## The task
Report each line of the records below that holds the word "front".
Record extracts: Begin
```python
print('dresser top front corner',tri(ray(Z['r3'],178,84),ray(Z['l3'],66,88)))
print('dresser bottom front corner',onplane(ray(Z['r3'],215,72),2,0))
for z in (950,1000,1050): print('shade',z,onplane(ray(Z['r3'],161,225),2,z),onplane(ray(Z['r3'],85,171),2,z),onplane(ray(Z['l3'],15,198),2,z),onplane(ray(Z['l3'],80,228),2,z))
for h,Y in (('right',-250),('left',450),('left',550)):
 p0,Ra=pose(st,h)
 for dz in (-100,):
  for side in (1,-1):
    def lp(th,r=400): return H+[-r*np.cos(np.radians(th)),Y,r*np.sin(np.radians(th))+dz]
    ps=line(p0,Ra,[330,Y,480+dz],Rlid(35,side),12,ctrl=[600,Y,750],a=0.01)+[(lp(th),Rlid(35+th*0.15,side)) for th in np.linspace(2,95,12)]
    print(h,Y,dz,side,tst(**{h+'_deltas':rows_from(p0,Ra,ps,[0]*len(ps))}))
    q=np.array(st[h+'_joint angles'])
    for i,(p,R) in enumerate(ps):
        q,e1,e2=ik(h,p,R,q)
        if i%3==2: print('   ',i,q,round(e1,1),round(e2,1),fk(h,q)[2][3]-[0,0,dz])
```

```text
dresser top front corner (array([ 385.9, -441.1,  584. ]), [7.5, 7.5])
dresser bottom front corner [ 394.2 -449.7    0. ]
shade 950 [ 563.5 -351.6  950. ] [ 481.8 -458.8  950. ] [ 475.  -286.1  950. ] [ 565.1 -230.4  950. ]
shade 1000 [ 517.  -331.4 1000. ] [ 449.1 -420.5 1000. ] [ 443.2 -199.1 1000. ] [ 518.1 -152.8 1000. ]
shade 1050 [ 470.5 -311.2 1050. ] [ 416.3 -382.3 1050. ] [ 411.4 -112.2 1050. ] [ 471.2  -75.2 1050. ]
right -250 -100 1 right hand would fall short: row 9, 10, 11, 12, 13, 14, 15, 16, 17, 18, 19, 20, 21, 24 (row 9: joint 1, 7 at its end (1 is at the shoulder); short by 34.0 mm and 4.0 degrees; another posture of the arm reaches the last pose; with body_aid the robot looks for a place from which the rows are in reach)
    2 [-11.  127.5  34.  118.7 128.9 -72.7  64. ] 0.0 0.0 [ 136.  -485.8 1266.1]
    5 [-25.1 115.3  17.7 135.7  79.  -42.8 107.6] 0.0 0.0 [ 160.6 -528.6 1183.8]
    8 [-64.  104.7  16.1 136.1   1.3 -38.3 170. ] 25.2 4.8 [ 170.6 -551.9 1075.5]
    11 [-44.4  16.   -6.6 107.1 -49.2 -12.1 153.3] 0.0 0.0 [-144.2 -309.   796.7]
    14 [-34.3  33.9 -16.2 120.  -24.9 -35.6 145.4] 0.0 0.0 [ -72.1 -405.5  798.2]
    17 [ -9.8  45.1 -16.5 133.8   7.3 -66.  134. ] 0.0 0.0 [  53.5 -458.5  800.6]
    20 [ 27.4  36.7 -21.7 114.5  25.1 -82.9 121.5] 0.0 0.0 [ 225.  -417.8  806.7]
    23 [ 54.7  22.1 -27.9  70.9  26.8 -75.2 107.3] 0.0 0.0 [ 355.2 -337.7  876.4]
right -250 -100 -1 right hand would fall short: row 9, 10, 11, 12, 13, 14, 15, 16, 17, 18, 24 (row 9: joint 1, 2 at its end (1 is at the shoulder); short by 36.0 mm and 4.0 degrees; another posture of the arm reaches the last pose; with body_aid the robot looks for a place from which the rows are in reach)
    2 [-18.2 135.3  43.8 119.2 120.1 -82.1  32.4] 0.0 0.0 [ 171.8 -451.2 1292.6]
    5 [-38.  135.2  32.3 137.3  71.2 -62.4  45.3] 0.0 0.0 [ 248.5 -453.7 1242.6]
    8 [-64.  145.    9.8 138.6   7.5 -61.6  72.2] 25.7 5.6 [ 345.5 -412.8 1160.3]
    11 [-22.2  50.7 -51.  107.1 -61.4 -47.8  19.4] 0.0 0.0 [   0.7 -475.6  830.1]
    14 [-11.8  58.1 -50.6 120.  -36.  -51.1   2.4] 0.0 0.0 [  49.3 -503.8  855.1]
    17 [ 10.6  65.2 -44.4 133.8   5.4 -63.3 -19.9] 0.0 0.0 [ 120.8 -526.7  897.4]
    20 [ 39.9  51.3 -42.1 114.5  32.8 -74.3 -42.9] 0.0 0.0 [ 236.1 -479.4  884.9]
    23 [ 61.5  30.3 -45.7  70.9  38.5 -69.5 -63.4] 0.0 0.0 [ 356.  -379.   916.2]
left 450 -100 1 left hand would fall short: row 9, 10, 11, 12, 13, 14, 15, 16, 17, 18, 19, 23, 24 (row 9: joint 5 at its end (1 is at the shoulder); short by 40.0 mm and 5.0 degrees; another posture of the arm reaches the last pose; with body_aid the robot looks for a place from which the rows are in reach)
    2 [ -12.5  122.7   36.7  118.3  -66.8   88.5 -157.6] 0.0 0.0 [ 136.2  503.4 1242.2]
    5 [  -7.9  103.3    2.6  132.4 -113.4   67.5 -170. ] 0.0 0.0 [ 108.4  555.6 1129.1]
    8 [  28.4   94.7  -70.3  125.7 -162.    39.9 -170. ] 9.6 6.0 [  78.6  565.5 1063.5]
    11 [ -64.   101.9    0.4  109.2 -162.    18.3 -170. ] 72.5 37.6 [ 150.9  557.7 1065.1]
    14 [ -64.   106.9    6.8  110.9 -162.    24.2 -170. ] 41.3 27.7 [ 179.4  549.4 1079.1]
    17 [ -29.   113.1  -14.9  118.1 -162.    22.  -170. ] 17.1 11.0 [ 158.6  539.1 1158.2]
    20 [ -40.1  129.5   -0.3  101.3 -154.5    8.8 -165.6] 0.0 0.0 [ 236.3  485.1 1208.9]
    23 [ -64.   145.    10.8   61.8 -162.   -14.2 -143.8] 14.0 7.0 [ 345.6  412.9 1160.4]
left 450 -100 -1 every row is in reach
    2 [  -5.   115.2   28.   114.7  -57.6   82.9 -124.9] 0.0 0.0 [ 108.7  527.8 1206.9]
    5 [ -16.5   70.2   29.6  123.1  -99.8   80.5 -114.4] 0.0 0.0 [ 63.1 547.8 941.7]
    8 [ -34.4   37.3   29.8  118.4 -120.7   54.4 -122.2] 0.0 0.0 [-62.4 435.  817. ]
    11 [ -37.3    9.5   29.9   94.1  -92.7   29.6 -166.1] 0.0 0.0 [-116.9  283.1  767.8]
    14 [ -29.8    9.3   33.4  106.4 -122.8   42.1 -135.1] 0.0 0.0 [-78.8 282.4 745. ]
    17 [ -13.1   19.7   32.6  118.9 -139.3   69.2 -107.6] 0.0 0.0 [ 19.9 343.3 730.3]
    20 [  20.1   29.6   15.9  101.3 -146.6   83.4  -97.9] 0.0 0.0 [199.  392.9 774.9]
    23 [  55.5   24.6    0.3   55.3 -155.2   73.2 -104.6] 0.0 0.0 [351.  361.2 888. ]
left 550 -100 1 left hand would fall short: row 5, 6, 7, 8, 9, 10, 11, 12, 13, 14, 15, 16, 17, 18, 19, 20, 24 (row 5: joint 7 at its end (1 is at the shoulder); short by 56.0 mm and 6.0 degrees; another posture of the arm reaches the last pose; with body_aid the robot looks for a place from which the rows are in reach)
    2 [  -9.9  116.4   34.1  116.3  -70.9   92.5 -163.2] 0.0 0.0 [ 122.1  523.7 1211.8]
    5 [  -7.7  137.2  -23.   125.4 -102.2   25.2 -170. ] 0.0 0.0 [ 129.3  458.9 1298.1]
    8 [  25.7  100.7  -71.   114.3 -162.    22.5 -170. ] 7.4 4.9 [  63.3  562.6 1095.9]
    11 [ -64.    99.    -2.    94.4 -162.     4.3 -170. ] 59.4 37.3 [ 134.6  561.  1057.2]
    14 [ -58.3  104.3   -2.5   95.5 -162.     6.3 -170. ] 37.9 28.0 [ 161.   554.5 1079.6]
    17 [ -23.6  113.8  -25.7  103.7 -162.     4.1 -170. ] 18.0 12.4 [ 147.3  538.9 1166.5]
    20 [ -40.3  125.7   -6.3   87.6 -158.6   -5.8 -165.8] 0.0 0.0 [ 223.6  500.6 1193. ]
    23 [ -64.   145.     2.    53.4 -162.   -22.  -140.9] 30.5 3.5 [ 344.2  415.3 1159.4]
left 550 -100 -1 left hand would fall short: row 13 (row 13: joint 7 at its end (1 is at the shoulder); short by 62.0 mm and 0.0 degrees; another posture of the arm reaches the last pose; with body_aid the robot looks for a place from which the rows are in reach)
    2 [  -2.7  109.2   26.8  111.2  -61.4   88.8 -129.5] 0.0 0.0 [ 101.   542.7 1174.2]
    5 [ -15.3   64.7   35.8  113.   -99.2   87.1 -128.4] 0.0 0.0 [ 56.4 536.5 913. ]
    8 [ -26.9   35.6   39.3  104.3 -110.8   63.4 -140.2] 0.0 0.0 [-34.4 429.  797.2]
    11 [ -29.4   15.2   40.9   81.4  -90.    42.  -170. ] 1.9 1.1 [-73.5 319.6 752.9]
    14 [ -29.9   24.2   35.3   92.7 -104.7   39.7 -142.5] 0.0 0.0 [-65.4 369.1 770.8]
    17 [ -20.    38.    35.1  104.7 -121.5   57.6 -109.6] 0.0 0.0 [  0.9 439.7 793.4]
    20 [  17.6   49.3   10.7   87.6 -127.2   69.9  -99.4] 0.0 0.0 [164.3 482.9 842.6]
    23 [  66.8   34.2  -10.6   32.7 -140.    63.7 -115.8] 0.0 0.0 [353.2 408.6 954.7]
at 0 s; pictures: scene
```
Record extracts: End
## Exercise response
print('dresser top front corner',tri(ray(Z['r3'],178,84),ray(Z['l3'],66,88)))
print('dresser bottom front corner',onplane(ray(Z['r3'],215,72),2,0))
dresser top front corner (array([ 385.9, -441.1,  584. ]), [7.5, 7.5])
dresser bottom front corner [ 394.2 -449.7    0. ]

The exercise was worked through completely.